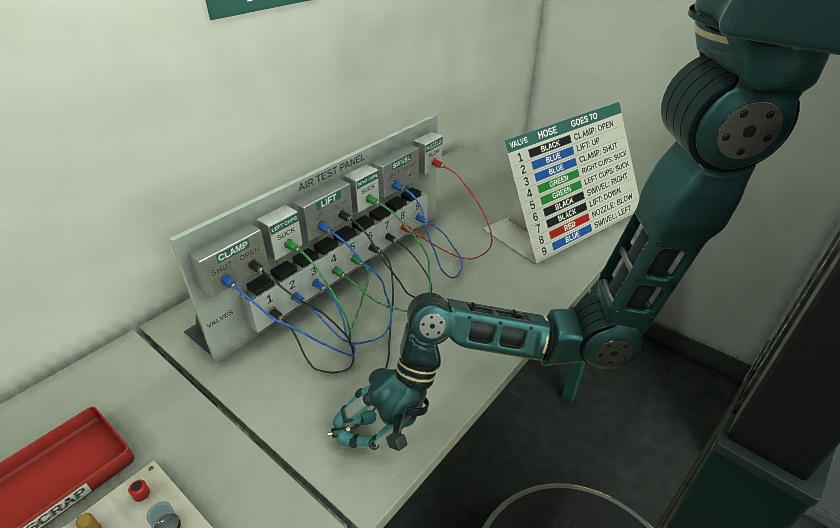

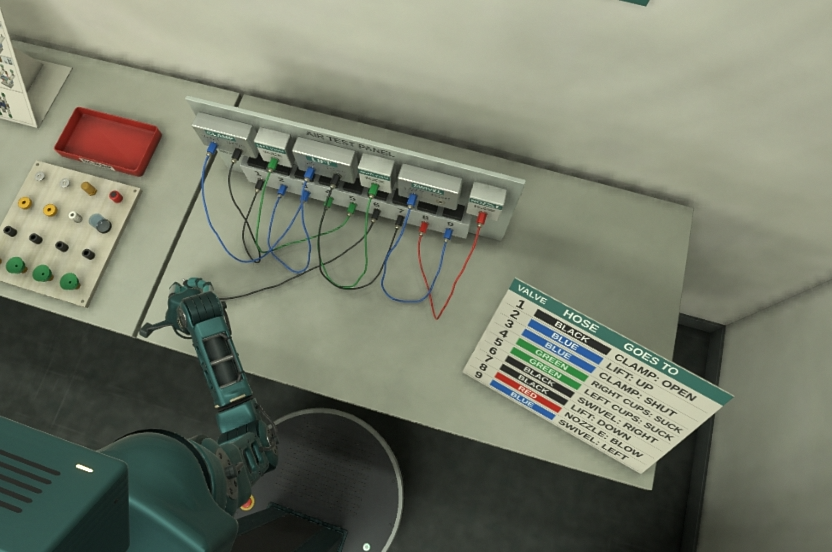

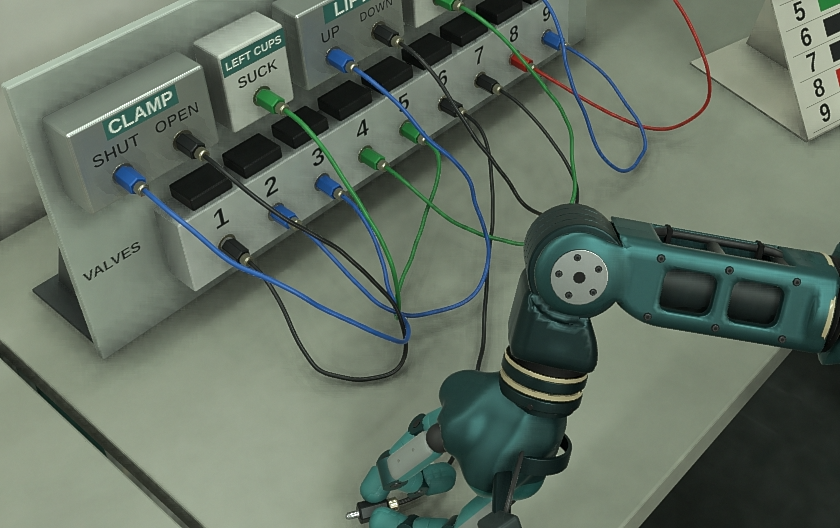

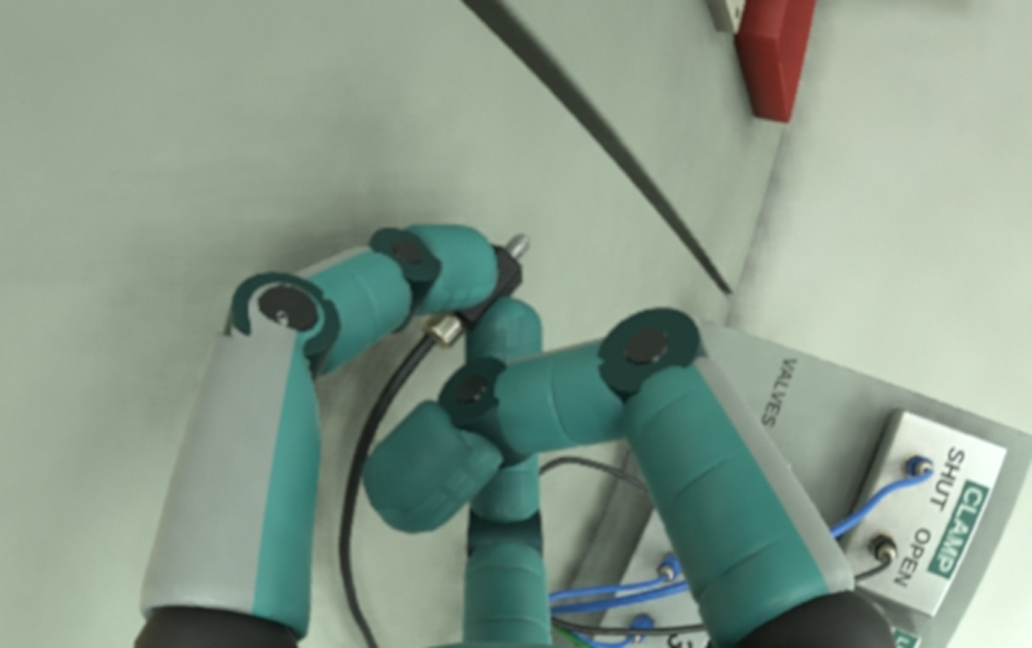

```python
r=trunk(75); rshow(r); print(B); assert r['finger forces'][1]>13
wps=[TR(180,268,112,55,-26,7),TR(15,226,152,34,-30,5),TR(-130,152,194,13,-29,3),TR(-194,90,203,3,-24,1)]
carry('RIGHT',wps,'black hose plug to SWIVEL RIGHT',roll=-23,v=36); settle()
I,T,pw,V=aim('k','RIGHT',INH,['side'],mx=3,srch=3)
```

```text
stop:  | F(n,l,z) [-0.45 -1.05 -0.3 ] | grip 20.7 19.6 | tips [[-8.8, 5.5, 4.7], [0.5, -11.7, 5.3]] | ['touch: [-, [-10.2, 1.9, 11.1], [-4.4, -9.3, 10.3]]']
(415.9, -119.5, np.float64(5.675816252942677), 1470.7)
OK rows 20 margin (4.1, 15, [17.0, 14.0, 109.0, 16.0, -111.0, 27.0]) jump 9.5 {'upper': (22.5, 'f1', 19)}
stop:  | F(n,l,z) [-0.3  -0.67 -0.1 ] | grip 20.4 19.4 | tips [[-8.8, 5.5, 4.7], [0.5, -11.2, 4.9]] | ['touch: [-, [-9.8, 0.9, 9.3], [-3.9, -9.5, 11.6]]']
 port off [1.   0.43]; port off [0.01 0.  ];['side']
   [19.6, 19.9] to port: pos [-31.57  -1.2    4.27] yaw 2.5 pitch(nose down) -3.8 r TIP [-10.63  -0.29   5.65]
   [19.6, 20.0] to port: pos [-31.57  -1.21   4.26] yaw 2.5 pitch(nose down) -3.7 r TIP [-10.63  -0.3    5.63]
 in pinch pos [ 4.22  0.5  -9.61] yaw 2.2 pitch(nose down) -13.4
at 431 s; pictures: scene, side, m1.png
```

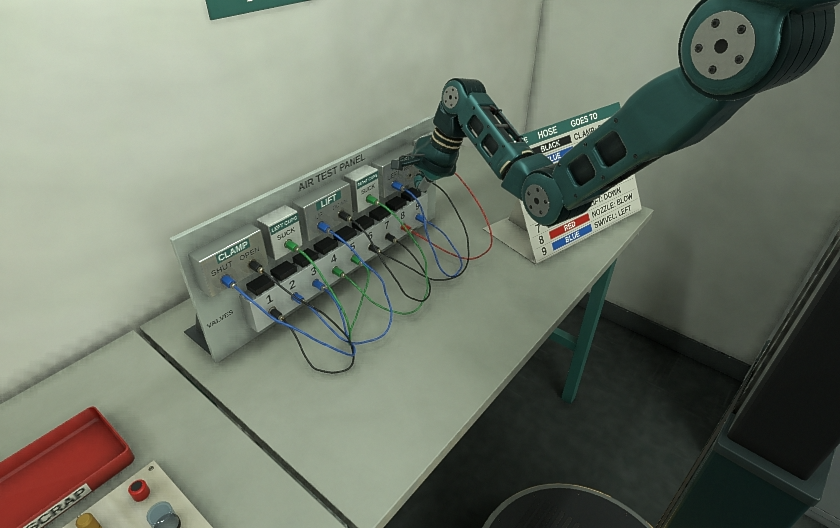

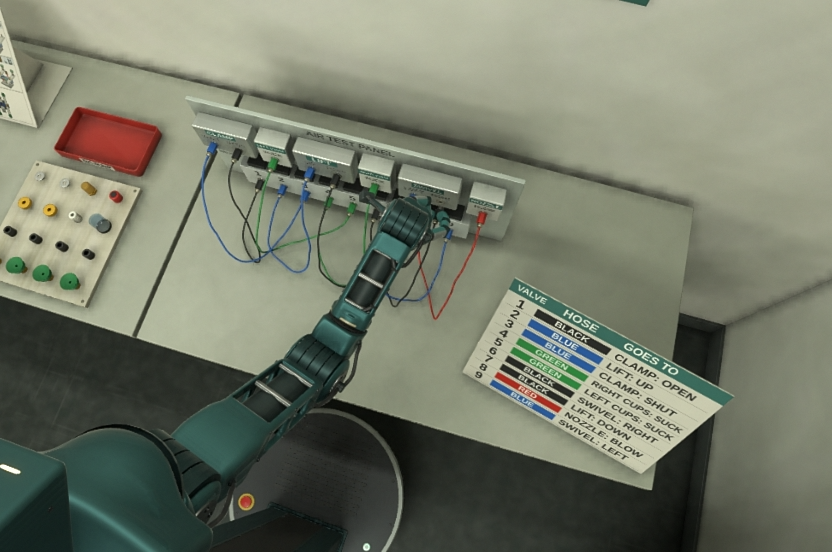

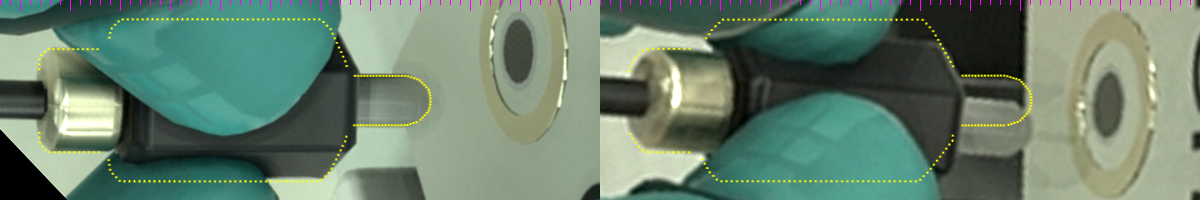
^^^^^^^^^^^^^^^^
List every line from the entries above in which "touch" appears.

stop:  | F(n,l,z) [-0.45 -1.05 -0.3 ] | grip 20.7 19.6 | tips [[-8.8, 5.5, 4.7], [0.5, -11.7, 5.3]] | ['touch: [-, [-10.2, 1.9, 11.1], [-4.4, -9.3, 10.3]]']
stop:  | F(n,l,z) [-0.3  -0.67 -0.1 ] | grip 20.4 19.4 | tips [[-8.8, 5.5, 4.7], [0.5, -11.2, 4.9]] | ['touch: [-, [-9.8, 0.9, 9.3], [-3.9, -9.5, 11.6]]']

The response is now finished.